Many people look at Rebecca and can’t see the scars, the pain, the swollen joints and the suffering. Why? Because she gets up every day — a trooper— bound and determined to live her life as best she can, and to love and care for her family. Others see her only as overweight and suffering because of it. They only see her 24/7 oxygen, and that she has to travel by wheel chair for more than a short trip between rooms in a building as a consequence of weight. What they don’t realize is that the weight she carries, in large part, is a byproduct of extreme internal stress and inflammation, metabolic disorder, and constant pain, and the medicines taken to try to quell some of the aftermath of the assault on her body that arthritis, Lupus, the surgery and following infections, and then the constellation of other autoimmune diseases that have followed. They can’t see that her joints don’t work, that she can’t feel her feet, that the Lupus and its treatment have lead to hospitalization for congestive heart failure and respiratory failure and her recently diagnosed cirrhosis of the liver.

In the last decade, Becca’s diagnosis has come to include in addition to Lupus and Inflammatory Arthritis, Osteoarthritis, Hashimoto’s Thyroiditis, Fibromyalgia, Diabetes, Neuropathy of legs, feet and hands and a rare blood disorder known as Anticardiolipin Antibody Syndrome. There are other issues as well, but this primary list is a collection of extreme autoimmune disorders, and that’s the mystery.…

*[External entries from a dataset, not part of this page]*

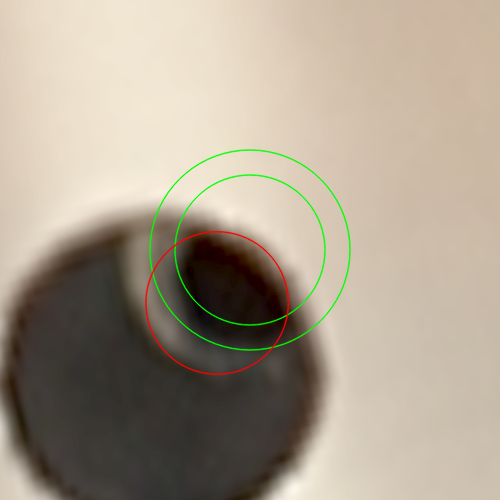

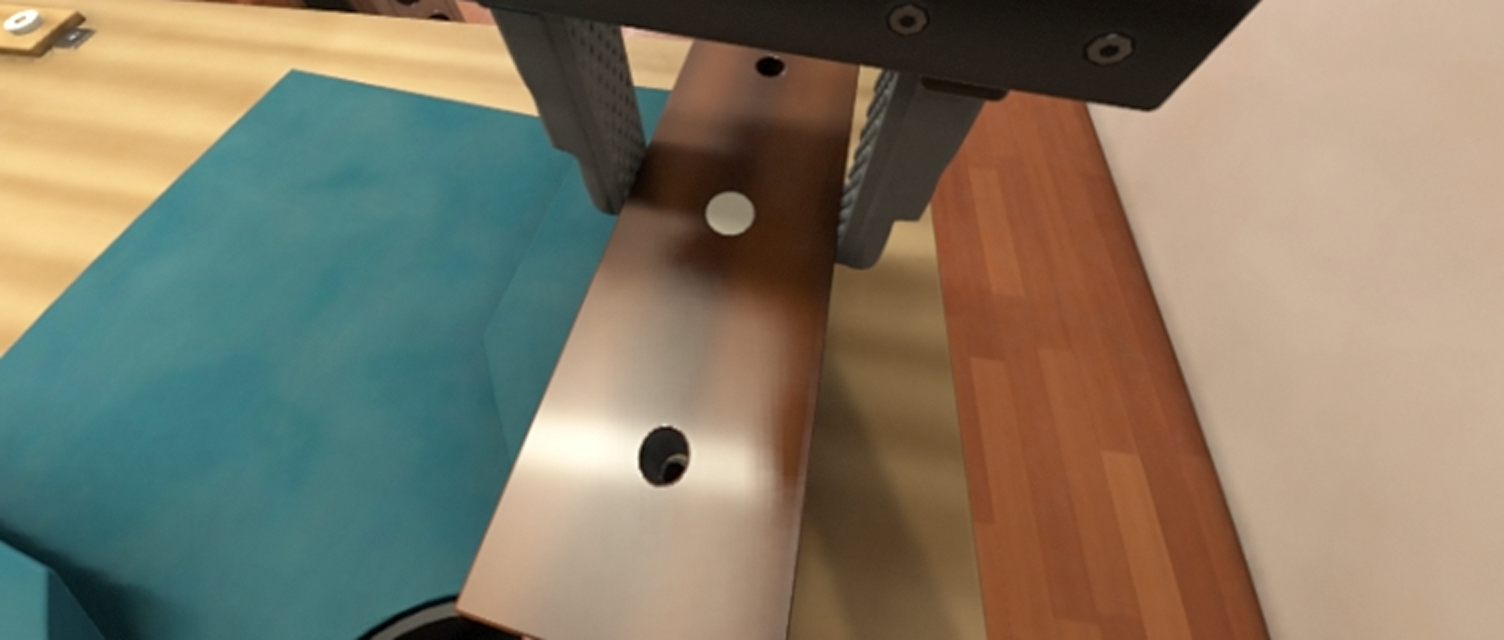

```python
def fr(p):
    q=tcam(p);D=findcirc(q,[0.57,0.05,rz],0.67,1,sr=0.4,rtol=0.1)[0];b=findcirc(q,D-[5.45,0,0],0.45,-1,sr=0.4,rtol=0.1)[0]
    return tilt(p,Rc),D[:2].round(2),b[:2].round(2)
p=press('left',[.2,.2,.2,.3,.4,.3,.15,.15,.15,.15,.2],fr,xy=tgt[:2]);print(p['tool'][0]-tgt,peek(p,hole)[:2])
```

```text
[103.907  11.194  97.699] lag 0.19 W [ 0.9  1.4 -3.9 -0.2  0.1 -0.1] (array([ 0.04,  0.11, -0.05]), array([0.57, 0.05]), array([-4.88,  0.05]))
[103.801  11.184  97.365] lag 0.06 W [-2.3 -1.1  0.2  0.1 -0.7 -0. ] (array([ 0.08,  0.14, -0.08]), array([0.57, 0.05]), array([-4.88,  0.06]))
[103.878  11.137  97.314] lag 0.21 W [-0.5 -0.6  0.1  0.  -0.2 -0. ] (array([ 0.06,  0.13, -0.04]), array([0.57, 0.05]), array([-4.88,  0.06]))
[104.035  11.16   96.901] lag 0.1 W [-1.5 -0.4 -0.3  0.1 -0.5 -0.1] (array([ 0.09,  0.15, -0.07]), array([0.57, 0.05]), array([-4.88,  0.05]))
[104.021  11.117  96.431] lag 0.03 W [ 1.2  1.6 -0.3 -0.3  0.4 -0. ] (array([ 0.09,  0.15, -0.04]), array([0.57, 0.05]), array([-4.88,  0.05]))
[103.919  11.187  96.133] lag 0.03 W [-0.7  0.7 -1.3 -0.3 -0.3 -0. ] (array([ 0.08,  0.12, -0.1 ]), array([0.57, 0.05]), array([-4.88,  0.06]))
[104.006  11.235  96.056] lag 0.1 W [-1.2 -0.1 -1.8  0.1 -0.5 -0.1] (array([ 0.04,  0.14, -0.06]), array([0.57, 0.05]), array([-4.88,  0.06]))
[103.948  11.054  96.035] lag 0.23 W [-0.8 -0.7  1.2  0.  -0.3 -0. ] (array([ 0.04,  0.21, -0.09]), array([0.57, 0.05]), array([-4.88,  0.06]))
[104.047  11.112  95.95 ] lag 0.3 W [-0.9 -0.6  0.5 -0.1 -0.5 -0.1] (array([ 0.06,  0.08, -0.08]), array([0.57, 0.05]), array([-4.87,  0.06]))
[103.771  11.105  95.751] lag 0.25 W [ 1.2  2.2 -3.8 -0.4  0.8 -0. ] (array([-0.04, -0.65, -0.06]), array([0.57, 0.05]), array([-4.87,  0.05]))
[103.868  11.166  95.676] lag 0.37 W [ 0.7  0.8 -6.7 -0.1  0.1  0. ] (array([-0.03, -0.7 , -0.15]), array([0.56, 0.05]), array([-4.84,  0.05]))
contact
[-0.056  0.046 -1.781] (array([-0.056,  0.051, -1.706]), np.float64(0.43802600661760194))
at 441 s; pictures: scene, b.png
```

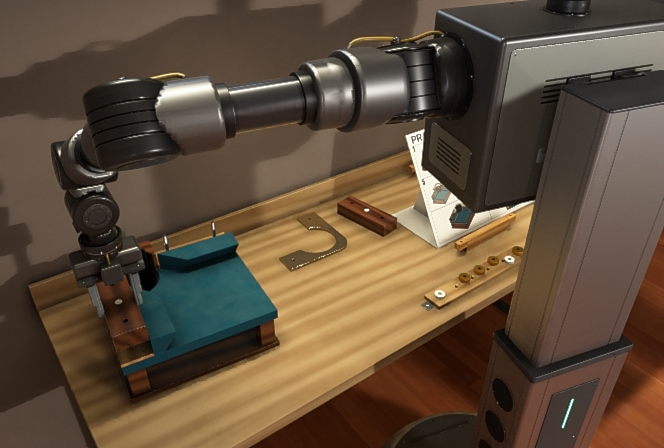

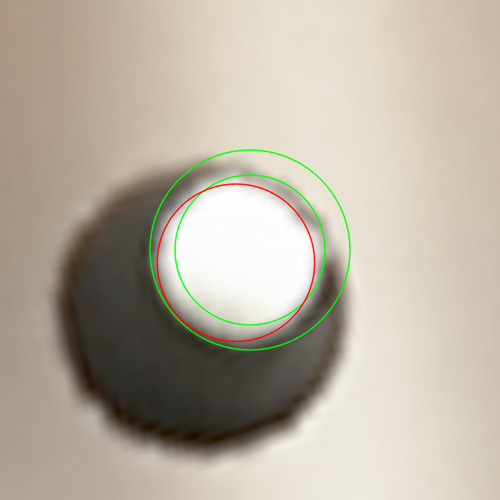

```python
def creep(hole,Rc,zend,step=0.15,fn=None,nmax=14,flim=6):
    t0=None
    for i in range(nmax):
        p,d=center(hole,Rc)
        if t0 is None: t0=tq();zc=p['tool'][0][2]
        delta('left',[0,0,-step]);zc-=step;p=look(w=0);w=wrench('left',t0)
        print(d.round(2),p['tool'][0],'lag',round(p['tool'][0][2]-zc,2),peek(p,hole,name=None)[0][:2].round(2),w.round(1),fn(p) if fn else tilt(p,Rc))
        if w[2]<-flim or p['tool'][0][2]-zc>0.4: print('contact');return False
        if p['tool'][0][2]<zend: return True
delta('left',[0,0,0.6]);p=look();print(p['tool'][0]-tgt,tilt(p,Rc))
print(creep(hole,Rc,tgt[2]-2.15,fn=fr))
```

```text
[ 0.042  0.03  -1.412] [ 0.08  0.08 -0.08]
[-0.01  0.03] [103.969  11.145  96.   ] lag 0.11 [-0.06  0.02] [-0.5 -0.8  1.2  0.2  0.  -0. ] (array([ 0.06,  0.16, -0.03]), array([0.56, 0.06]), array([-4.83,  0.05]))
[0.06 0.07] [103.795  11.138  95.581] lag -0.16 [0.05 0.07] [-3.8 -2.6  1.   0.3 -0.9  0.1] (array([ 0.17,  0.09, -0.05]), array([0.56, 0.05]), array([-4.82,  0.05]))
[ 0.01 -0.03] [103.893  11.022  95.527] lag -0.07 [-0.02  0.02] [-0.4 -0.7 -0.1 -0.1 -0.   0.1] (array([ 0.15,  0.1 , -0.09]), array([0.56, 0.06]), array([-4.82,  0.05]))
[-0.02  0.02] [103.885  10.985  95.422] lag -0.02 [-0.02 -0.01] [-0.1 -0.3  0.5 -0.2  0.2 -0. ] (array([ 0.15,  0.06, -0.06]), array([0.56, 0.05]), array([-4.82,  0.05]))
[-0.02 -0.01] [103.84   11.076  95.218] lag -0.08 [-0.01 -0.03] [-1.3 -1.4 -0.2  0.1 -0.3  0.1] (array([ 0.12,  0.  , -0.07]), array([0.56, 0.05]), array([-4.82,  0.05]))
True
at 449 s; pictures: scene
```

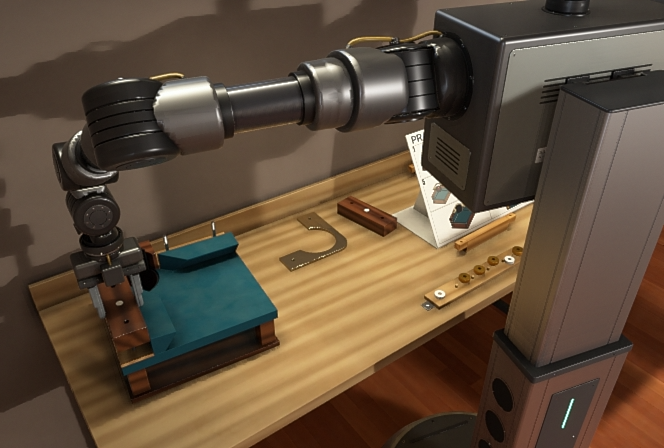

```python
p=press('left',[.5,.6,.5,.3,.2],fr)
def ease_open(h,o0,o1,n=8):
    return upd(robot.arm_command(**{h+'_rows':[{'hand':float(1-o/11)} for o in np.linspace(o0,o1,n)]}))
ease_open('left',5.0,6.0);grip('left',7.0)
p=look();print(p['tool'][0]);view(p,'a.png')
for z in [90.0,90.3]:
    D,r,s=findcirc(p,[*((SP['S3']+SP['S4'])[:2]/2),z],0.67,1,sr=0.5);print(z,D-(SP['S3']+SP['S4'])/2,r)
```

    Why is she continuing to collect autoimmune disorders?
    What can be done to quiet the internal stress of her body that keeps flipping on more and more?
    Is there a root cause that can be ferreted out and dealt with?

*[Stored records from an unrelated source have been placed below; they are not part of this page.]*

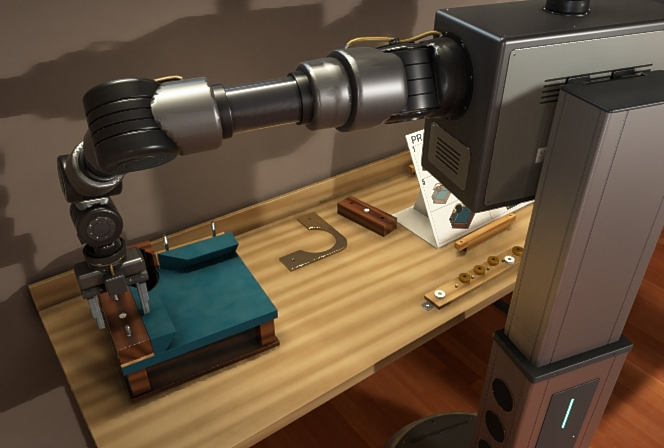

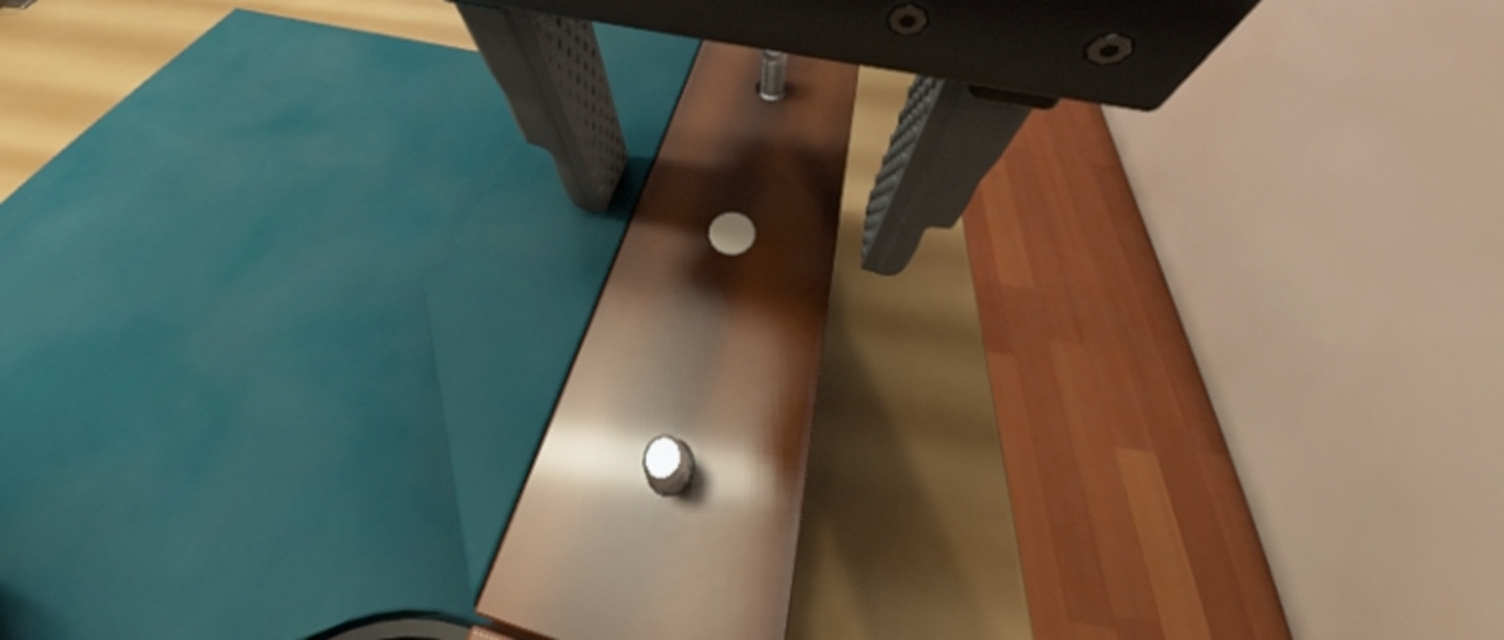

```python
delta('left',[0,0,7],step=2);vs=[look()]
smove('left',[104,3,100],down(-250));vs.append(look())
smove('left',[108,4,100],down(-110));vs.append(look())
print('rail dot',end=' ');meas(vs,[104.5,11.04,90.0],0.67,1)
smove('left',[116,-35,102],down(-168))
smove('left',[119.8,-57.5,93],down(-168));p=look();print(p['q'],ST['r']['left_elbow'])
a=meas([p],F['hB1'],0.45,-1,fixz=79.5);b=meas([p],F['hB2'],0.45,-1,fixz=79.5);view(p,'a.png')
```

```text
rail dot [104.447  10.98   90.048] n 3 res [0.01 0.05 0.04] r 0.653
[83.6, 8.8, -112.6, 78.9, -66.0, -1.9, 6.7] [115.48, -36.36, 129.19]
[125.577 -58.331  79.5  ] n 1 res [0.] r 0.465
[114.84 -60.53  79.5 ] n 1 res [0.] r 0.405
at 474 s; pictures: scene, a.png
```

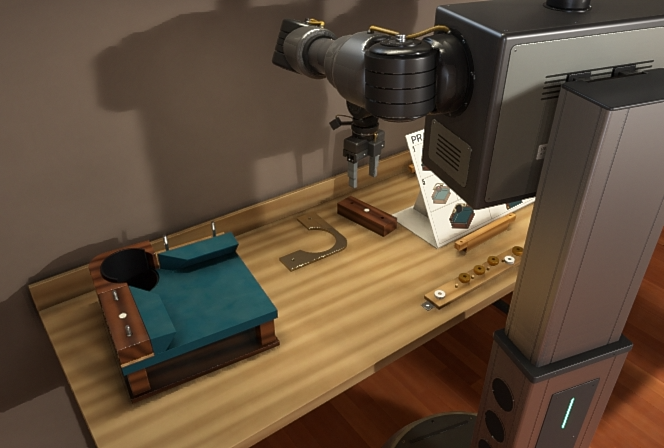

Heading to Mayo offers a unique opportunity to seek help from a cutting-edge, holistic, team-approach to health that simply can’t be topped by any of the excellent, but fragmented local care available here in Memphis. Rebecca’s situation is now quite perilous and we need help, hope, medical intervention, and we believe in miracles! We need your prayers!

So, that’s where things are right now, and that’s where she’s headed —- on a Mystery Trip to Mayo Clinic …in Rochester, Minnesota in January!